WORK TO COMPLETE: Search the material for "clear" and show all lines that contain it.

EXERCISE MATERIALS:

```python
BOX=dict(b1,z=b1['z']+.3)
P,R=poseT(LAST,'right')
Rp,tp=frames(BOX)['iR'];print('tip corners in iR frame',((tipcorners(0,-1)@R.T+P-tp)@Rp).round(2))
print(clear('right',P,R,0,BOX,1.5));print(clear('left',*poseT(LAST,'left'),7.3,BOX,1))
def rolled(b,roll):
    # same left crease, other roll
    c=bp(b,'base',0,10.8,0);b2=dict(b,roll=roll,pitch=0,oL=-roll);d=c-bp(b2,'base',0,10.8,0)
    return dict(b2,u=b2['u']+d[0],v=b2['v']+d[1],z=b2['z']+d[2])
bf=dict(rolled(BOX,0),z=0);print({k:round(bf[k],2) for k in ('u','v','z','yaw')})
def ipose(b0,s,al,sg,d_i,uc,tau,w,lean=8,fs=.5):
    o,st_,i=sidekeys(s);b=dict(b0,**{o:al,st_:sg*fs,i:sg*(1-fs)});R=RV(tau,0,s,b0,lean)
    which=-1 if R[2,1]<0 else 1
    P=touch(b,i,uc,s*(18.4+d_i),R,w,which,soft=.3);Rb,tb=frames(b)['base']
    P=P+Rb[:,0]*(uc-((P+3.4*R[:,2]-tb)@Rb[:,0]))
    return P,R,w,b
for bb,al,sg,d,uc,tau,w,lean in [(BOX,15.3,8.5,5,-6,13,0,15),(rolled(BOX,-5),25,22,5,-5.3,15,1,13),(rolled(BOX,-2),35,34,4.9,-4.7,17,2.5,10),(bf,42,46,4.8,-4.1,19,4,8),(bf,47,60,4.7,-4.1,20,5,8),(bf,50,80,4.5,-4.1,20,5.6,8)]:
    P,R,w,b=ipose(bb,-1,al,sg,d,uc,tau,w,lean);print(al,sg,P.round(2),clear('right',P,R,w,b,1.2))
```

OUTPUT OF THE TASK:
print(clear('right',P,R,0,BOX,1.5));print(clear('left',*poseT(LAST,'left'),7.3,BOX,1))
    P,R,w,b=ipose(bb,-1,al,sg,d,uc,tau,w,lean);print(al,sg,P.round(2),clear('right',P,R,w,b,1.2))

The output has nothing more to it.